Saturday, November 14, 2015

Paris Burning


I was in Paris yesterday. The plan was to go see a movie, perhaps, then join friends at home. The movie schedules meant that had we stayed, we would have returned home after dark, so, we left town early. For once, transport ran smoothly. A peaceful dinner with friends visiting from Montreal and Geneva. Then, the news broke and everyone drifted to the TV room to watch news of the carnage unfold in the 10th and 11th and the Stade de France.

This is France's 9/11.

What happened in Paris last night is exactly what Europe's security services have long feared, and tried to second guess. Determined, well-organized simultaneously rolling attacks, with automatic weapons and suicide bombers in the heart of a major European city, targeting multiple, crowded public locations. These tactics have been used before in Mumbai and elsewhere. Once shock and outrage have abated, there are many questions which will have to be answered, and the answers had better be right. How has such a well-organized sleeper group found its way undetected into the heart of Europe?
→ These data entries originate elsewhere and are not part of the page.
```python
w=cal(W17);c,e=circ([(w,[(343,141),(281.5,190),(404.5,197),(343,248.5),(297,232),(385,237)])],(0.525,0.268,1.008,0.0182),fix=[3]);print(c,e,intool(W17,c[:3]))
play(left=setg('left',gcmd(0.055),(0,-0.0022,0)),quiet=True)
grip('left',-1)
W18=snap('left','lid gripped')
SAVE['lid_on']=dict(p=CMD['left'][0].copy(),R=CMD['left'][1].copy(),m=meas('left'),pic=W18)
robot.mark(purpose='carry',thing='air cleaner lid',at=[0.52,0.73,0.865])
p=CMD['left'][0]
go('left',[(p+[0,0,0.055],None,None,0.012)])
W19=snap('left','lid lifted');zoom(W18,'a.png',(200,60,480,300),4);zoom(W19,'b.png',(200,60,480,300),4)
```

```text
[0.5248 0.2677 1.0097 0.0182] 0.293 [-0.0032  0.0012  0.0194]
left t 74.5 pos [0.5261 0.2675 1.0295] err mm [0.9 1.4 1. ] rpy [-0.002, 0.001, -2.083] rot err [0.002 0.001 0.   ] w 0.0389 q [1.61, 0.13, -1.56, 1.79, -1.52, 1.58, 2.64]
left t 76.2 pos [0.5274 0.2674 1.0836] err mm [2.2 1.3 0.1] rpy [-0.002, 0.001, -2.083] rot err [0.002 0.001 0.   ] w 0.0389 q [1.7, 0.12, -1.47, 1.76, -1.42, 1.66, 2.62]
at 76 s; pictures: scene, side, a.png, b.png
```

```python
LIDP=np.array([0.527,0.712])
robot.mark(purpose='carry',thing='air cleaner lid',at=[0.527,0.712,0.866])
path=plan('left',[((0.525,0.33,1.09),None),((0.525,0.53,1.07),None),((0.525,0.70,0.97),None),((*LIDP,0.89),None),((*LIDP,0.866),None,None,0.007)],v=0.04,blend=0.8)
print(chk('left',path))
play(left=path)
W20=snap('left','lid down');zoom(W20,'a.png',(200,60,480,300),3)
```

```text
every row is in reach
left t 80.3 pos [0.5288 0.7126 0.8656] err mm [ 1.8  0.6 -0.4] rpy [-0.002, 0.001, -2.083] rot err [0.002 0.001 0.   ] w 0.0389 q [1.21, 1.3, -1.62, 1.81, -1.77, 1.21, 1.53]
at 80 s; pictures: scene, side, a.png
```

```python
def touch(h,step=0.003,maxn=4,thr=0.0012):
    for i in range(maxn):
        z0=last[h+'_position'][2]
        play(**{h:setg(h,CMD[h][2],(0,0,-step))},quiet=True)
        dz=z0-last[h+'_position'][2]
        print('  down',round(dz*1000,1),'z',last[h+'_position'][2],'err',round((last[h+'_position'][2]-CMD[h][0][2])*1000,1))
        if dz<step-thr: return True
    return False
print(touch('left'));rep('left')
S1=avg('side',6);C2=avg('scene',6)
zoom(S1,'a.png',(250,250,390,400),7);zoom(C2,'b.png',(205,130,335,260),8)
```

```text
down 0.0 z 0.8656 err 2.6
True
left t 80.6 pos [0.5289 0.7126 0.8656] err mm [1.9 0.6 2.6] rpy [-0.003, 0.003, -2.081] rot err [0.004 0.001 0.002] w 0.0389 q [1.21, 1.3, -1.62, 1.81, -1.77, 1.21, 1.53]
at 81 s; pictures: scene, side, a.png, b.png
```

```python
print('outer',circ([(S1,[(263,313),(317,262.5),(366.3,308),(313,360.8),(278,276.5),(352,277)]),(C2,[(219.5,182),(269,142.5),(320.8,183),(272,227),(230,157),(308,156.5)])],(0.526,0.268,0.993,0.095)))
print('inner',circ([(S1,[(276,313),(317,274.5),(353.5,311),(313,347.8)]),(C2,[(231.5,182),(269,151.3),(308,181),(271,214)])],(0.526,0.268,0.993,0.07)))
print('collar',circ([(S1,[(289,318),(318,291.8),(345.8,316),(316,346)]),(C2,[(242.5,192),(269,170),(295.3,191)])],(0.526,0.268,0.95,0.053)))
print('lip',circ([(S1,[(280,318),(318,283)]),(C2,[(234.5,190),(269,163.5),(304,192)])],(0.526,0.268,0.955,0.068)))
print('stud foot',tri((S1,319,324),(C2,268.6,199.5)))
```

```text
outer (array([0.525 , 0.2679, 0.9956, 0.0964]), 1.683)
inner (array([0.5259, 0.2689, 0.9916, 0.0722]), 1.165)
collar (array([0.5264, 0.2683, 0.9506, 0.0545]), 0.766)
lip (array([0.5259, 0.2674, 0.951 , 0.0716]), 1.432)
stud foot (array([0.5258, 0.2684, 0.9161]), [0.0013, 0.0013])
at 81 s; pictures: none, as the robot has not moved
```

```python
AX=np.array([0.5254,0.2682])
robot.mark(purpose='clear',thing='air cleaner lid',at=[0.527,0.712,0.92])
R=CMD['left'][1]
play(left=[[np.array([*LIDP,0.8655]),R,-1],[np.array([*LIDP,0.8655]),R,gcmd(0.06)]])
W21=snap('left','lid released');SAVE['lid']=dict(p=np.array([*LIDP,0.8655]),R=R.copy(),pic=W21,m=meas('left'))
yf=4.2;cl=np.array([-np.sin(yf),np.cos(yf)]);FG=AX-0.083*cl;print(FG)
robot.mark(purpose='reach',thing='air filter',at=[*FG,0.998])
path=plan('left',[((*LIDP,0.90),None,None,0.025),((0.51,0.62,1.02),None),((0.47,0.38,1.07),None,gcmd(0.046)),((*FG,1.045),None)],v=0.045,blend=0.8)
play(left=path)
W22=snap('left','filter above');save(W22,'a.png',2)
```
Were the attackers French citizens, if so, how they were radicalised, armed and organised? In France, perhaps, or the Schengen zone, or further afield, perhaps in Syria, and by whom? Why weren't they detected by the intelligence services? Is France, after two major attacks this year, uniquely vulnerable? Or does the carnage in Paris mean all of Europe faces new threats to our public places and events? And if a Syrian link is proven, will France's instinct be to back off  or will it redouble its commitment to the fight against radical groups there? Today, François Hollande used the words 'act of war'. It might be good to remember that wars brew slowly - the First World War was a tragedy of incompetent leadership, pride and brinkmanship for the preceding twenty years and the relatively unimportant assassination of Archduke Ferdinand was the spark that lit the powder keg that set Europe ablaze.


I have written before about the idolatry of ISIL, making mention of the fact that the severest punishments in the Old Testament are reserved for those who sacrifice their children to Moloch. The perpetrators and the ideology that drives them are transparently guilty of this very act and, this time, it's personal. It can no longer be denied that radical Islam is a dark, malevolent and powerful force with a thirst for conquest and an appetite for retribution on a scale not seen for centuries. As I write, an audio communiqué from ISIL has just been released online, in fluent, Arab-accented French, claiming responsibility, indicating the targets were meticulously chosen for maximum impact.  If this is, as Jeb Bush put it last night, 'the war of our time', then we had better get ready.

1 comment:

  1. The downing of a Russian airliner, the Beirut bombings and now events in Paris. Why is ISIL going global?
    I think that they are attempting to exploit the same tactical advantage as Al-Qaeda did, to reduce the thickness of what one commentator calls the ‘grey zone’. In the absence of a grey zone, things look starkly black or white and, to the extremists, this is good news because it pushes most people’s comfort zones either one way or the other. It seemed that there was no call to arms amongst local French activists, no calls for lone wolf attacks, instead a tactic was adopted which they believed to be more effective, a well-organised blitzkrieg with three main objectives.
    First, terror, which directly affects relatively few but its ripples cause irrational distrust and fear among many. They are hoping, perhaps, that such fear will cause leaders, in response to a clamour of angry, frightened voices, to respond with a knee-jerk, ill-conceived response, such as halting the bombings on ISIL targets in Syria. The initial French response was to close borders and declare a state of emergency – perhaps disproportionate - but it illustrates the point that something had to be done and more importantly, be seen to be being done.
    Secondly, inspiration. The false flag of jihad is a call to arms from Allah himself and will inspire existing supporters to more direct action and attract more to the cause.
    The third aim is to polarise, and is the most important. In Iraq and Syria, ISIL has ruthlessly levered any internal tension within a community, whether sectarian, tribal, ethnic, or economic – to open up a space which it can exploit. It knows that a community divided, where mutual distrust nourishes hatred, is a fertile recruiting ground.

    ISIL’s attacks are not random, purposeless or indiscriminate and neither must our response be. I hoped never to have to write this but it would seem that the success or failure of this new global campaign will decide for how long the world allows it to continue. Its aims are despicably repugnant, morally and judicially and its methods are such that we are left with little choice but to exterminate the verminous plague that has come among us, once and for all by any and all possible means.